En el Tribunal Oral en lo Penal de Temuco se inició este jueves el segundo proceso judicial contra Guillermo Ñirripil Cheuquepán, acusado de robo con intimidación y dos delitos de extorsión.
En el Tribunal Oral en lo Penal de Temuco (680 km al sur de Santiago) comenzó este jueves el segundo juicio contra el lonko mapuche Guillermo Ñirripil Cheuquepán. La Fiscalía lo acusa de los delitos de robo con intimidación y dos delitos de extorsión.
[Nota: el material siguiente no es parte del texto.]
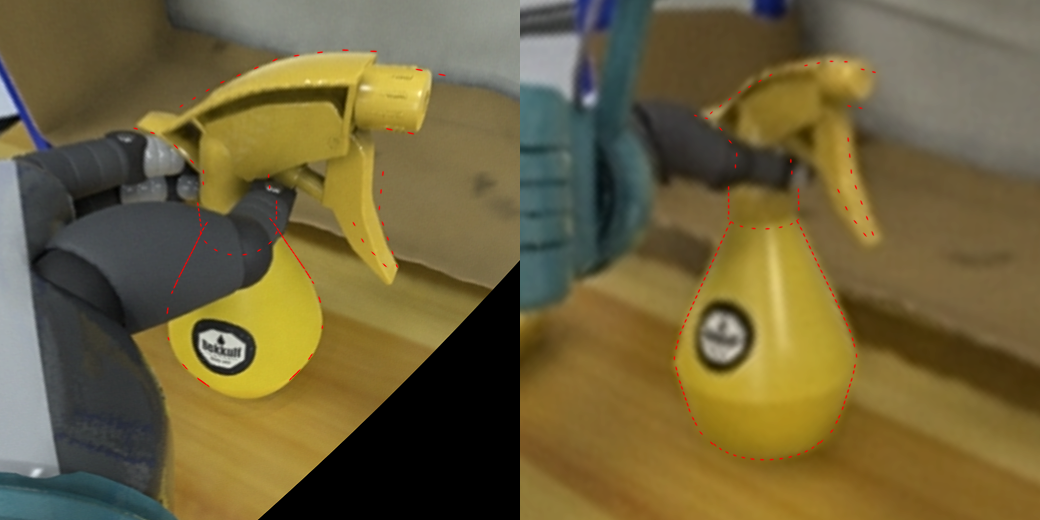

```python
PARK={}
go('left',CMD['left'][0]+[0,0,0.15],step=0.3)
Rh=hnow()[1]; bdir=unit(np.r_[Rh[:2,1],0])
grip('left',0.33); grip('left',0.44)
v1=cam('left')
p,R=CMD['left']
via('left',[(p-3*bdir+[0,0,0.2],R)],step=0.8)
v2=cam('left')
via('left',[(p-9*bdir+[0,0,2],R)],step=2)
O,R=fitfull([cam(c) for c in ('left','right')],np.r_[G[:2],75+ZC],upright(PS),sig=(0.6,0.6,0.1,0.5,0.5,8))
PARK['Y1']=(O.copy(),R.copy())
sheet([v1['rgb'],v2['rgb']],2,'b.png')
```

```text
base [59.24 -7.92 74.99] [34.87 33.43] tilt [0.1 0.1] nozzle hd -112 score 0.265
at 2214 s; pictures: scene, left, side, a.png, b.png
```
Según antecedentes de la investigación, Ñirripil habría ingresado al fundo San Jorge, en la comuna de Curacautín, junto a un grupo de personas para intimidar a los encargados y robar leña de una bodega. Además, se le imputa haber extorsionado en dos oportunidades, entre 2021 y 2022, a un trabajador de la empresa Sefomec, bajo amenazas de ocupar el predio de la firma y destruir sus maquinarias. En esas ocasiones, habría exigido dos pagos de 5 y 8 millones de pesos chilenos (aproximadamente 14.000 dólares), montos que fueron cobrados mediante instrumentos bancarios.
Por estos delitos, el Ministerio Público solicita una pena total de 22 años de presidio: 8 años por el robo y dos penas de 7 años por cada extorsión. La defensa sostiene que no hay pruebas suficientes, mientras que agrupaciones y comunidades mapuches afirman que el proceso constituye una “persecución político-judicial”.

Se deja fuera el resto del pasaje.